23. Hukuk Dairesi         2011/2478 E.  ,  2011/1751 K.

    "İçtihat Metni"



    MAHKEMESİ :Asliye Hukuk Mahkemesi
    DAVACILAR :

    Taraflar arasındaki menfi tesbit davasının yapılan yargılaması sonunda ilamda yazılı nedenlerden dolayı davanın kabulüne yönelik olarak verilen hükmün süresi içinde davalı vekilince temyiz edilmesi üzerine dosya incelendi, gereği konuşulup düşünüldü.

    -K A R A R-

    Davacı ..., murisi ..."ın düzenlediği iddia edilen borç senetlerine dayanarak davalı tarafından kendisi ve diğer mirasçılar aleyhine ilamlı icra takibine başlandığını, takibe konu senetlerdeki imzaların murise ait olmadığını ileri sürerek, borçlu olmadıklarının tesbiti ile kötüniyet tazminatına hükmedilmesini talep etmiştir.
    Davalı vekili, davanın reddini talep etmiştir.
    Mahkemece, borcun dayanağı olan senetler ile muris ..."ın ilgili yerlerden temin edilen imza örnekleri karşılaştırılarak yaptırılan bilirkişi incelemesi sonucu, senetlerdeki imzaların, murisin eli ürünü olmadığı, davalının, borcun varlığını ispatlayamadığı gerekçesiyle, davanın kabulüne karar verilmiştir.
    Karar, davalı vekilince temyiz edilmiştir.
    1- Davacıların murisi ... tarafından imzalandığı iddia edilen senetlere dayalı olarak başlatılan icra takibi karşısında, mirasçılardan ..., bu senetlerdeki imzanın murise ait olmadığı iddiasıyla, menfi tespit davası açmıştır. 4721 sayılı Türk Medeni Kanunu"nun 640. maddesine göre, terekenin paylaşımına kadar, mirasçılar arasında bütün hak ve borçları kapsayan bir ortaklık meydana geldiği için davanın, tüm mirasçılar tarafından açılması yahut davaya muvafakatlerinin ya da terekeye temsilci tayininin sağlanması gerekir.
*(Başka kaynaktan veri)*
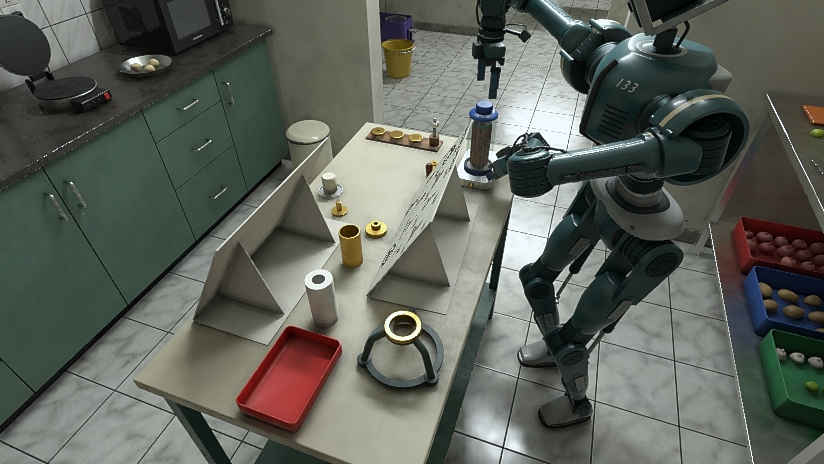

Mahkemece, bu husus gözetilerek, davacıya, diğer mirasçıların davaya muvafakatlerini sağlamak veya terekeye temsilci tayin ettirmek hususunda 25.06.2009 tarihli oturumda süre verildiği, mirasçılar ... ile ..."nun muvafakatlerinin alındığı anlaşılmıştır. Ne var ki, diğer davacılar... ile ..."un Avukat sıfatı bulunmayan davacı ..."ı vekil tayin ettikleri genel vekaletnameler mahkemece yeterli görülerek taraf teşkili sağlandığı kabul edilmiştir. Oysa, 1136 Sayılı Avukatlık Yasası"nın 35/1 maddesine göre, hukuki meselelerde mütalaa vermek, mahkeme huzurunda kişileri temsil etmek yetkisi, yalnız baroda yazılı avukatlara ait olduğundan, diğer mirasçılar ... ve..."ın usulüne uygun olarak davaya muvafakatlerinin alınması ya da terekeye temsilci tayini sağlanması gerekirken, mahkemece, Avukatlık Yasası"nın anılan hükmü uyarınca kabulü mümkün olmayan vekaletnamelere göre taraf teşkilinin sağlandığı kabul edilerek hüküm kurulması doğru görülmemiştir.
    2- Bozma neden ve şekline göre, davalı vekilinin diğer temyiz itirazlarının incelenmesine şimdilik gerek görülmemiştir.
    SONUÇ: Yukarıda ( 1 ) numaralı bentte açıklanan nedenlerle davalı vekilinin temyiz itirazlarının kabulü ile kararın davalı yararına BOZULMASINA, ( 2 ) numaralı bentte belirtildiği üzere diğer temyiz itirazlarının şimdilik incelenmesine yer olmadığına, peşin alınan harcın istek halinde temyiz eden tarafa iadesine, 16.11.2011 tarihinde oybirliğiyle karar verildi.